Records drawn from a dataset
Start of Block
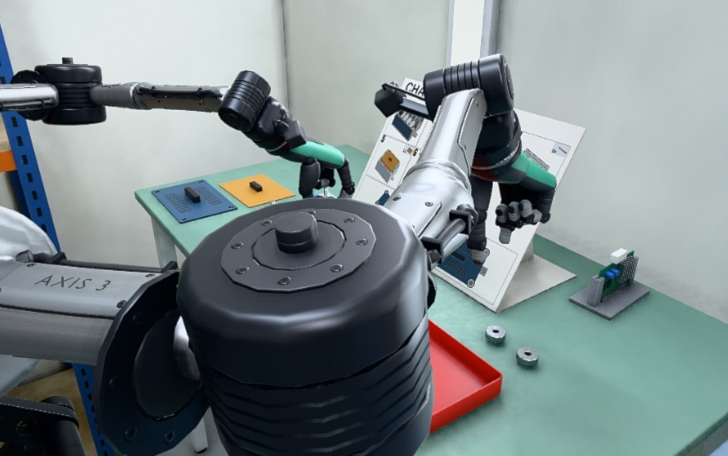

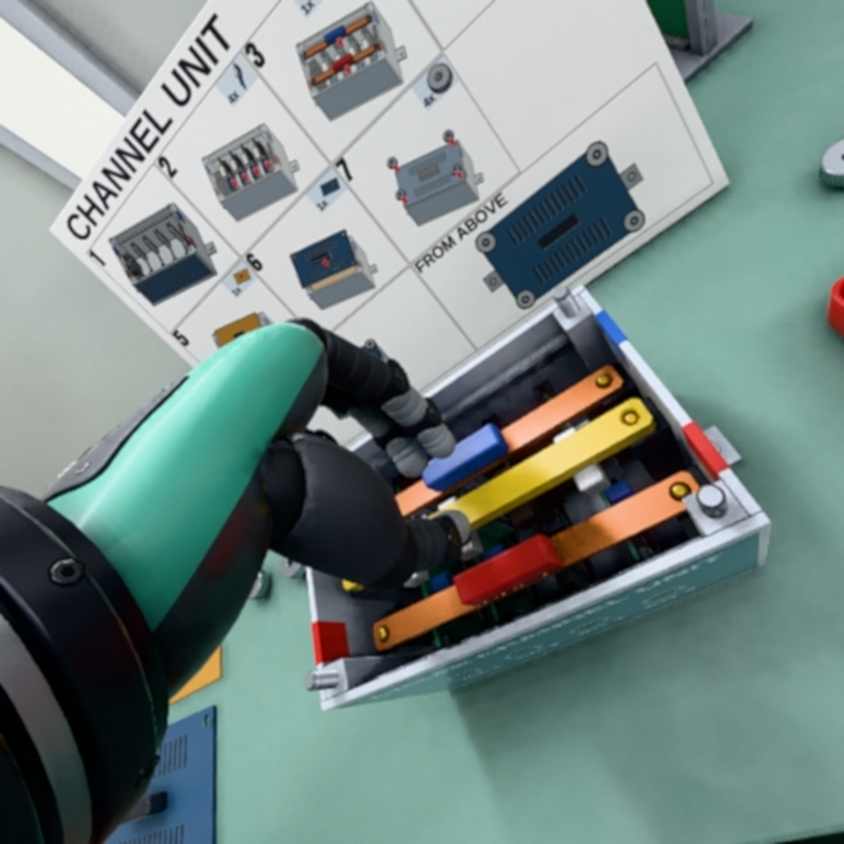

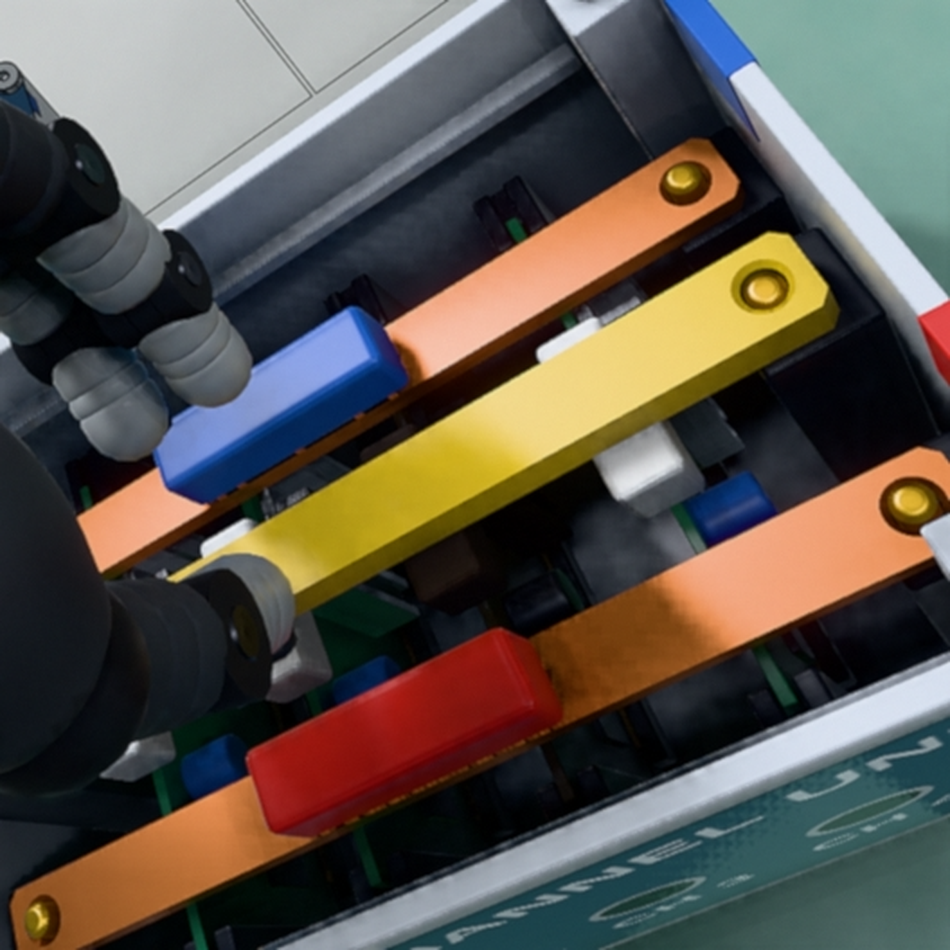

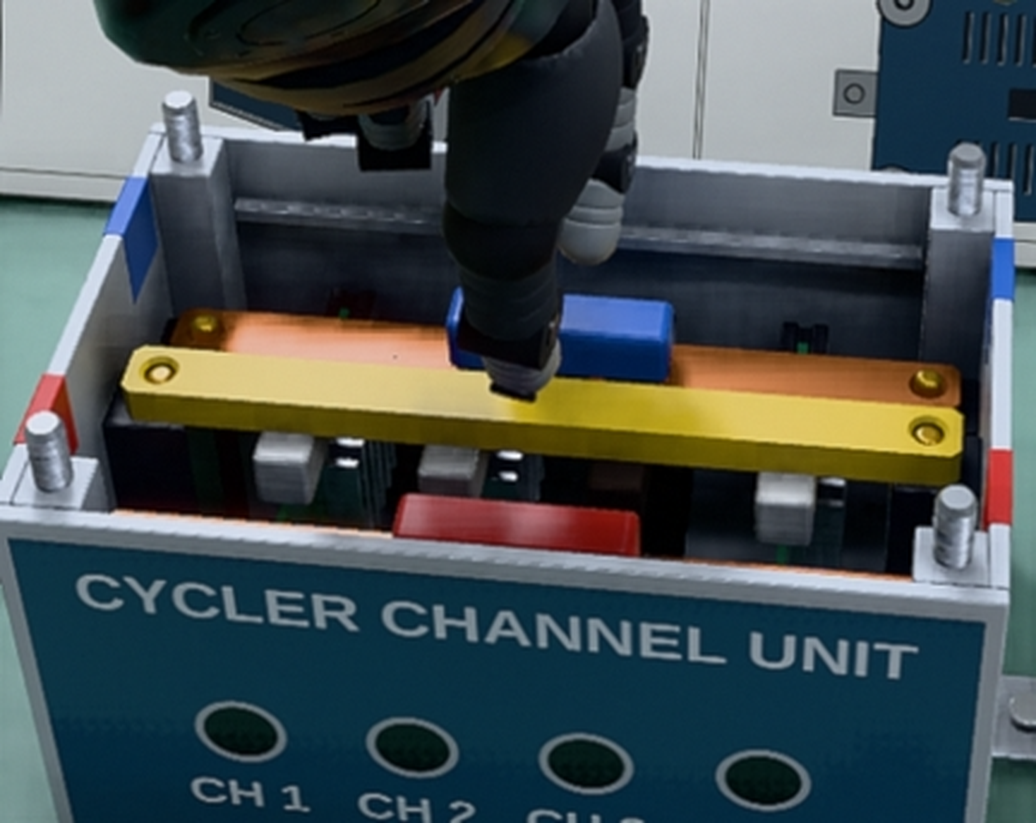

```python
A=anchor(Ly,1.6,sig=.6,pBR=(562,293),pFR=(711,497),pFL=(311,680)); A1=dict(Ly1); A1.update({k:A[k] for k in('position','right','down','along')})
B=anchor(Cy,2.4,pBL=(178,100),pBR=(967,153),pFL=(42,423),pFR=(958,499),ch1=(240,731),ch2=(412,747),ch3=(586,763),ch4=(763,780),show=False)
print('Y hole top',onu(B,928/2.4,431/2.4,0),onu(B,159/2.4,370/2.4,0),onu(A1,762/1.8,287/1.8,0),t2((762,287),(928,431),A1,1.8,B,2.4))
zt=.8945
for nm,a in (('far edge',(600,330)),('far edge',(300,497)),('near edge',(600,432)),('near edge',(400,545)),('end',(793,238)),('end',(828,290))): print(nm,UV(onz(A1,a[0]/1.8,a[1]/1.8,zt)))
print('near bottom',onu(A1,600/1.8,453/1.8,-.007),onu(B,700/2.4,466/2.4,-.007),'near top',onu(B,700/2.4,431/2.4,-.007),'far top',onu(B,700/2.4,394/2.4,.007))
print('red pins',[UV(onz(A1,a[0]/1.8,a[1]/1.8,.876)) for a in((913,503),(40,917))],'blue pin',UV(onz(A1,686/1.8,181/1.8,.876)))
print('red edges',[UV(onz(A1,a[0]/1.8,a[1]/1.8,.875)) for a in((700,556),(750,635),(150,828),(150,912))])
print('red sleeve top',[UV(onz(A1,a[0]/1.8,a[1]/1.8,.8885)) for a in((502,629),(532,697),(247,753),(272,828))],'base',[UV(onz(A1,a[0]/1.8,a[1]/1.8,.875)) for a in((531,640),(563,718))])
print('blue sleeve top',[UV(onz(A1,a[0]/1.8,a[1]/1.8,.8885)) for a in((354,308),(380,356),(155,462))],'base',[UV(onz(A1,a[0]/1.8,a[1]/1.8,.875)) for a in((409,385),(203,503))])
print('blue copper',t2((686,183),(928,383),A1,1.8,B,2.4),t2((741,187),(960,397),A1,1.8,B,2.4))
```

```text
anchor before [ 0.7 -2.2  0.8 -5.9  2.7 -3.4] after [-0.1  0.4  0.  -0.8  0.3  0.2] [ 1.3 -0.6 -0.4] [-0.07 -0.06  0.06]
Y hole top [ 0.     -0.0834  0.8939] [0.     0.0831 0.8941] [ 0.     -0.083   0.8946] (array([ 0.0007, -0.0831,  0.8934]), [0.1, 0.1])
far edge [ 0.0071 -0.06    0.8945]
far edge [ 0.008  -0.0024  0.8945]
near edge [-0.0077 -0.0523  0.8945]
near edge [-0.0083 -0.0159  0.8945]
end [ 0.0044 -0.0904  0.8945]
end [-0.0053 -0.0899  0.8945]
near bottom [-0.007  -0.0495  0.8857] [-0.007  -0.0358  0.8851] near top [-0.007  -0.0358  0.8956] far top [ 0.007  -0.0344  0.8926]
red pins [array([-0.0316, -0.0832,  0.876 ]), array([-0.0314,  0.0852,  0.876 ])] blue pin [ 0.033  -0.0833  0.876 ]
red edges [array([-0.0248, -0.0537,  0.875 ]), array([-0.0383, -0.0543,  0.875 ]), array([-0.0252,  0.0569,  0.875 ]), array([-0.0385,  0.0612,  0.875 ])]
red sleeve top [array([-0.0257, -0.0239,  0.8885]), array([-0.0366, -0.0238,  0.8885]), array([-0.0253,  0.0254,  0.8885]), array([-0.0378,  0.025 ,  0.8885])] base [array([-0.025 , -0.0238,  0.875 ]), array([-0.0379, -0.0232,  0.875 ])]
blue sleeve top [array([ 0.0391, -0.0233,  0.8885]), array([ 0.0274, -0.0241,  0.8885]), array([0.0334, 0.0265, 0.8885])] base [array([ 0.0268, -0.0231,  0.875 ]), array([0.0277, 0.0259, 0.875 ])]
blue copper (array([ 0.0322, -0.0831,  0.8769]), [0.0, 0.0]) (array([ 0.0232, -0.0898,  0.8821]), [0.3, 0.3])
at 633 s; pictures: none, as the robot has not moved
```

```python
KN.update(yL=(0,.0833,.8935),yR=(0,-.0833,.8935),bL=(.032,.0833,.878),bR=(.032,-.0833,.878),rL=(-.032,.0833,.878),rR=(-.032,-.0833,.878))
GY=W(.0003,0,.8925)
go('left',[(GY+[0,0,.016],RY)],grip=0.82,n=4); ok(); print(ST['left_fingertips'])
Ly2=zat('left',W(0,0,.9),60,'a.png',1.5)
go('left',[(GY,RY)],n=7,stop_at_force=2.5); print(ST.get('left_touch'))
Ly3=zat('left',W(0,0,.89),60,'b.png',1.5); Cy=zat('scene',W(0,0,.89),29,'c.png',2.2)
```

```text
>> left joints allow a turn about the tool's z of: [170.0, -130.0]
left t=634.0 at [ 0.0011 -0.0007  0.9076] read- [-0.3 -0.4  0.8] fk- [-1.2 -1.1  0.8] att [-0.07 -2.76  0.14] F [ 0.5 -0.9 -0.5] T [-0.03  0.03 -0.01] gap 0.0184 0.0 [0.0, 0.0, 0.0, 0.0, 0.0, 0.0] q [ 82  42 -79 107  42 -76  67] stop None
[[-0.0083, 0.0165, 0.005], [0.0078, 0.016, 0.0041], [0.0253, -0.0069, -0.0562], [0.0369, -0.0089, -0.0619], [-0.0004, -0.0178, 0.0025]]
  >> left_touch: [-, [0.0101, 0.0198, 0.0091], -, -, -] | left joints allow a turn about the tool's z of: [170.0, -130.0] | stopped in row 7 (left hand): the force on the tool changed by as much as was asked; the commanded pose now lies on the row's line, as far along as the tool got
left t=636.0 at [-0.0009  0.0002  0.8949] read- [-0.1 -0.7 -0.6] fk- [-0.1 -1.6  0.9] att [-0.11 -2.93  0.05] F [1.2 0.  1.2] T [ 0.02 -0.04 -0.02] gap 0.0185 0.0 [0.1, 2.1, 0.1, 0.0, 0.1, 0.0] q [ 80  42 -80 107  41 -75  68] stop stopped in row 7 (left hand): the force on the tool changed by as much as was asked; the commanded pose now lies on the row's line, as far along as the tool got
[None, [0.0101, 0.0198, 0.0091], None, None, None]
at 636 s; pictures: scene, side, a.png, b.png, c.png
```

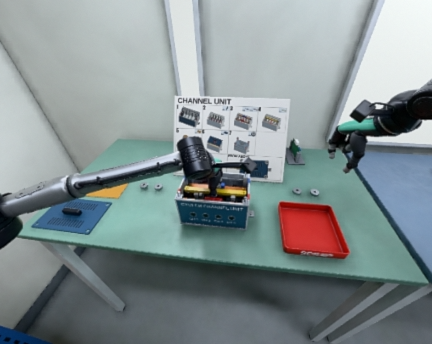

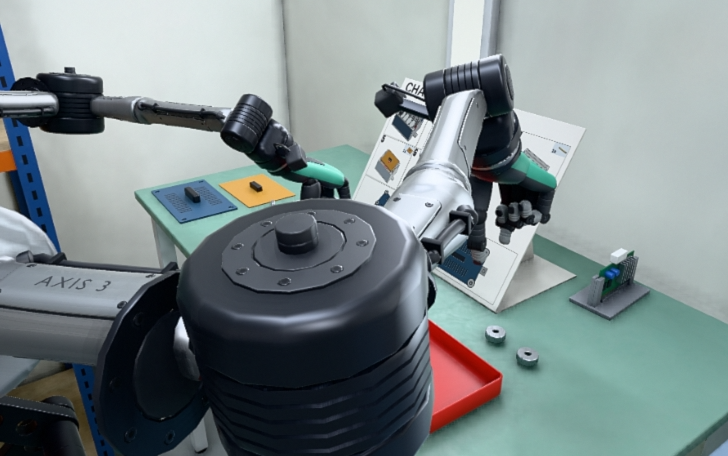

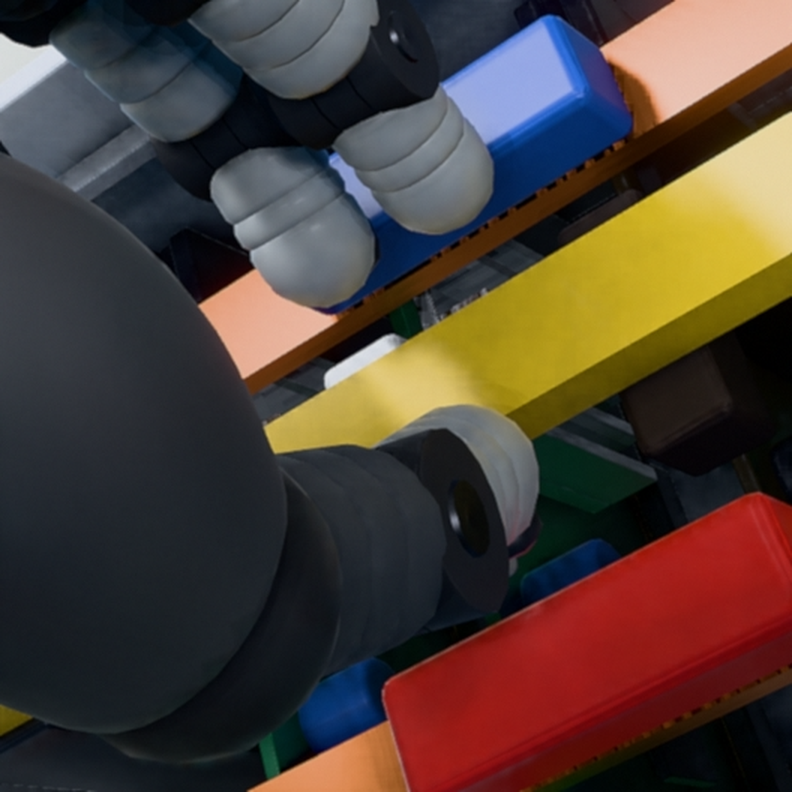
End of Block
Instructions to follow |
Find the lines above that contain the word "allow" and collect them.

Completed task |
>> left joints allow a turn about the tool's z of: [170.0, -130.0]
  >> left_touch: [-, [0.0101, 0.0198, 0.0091], -, -, -] | left joints allow a turn about the tool's z of: [170.0, -130.0] | stopped in row 7 (left hand): the force on the tool changed by as much as was asked; the commanded pose now lies on the row's line, as far along as the tool got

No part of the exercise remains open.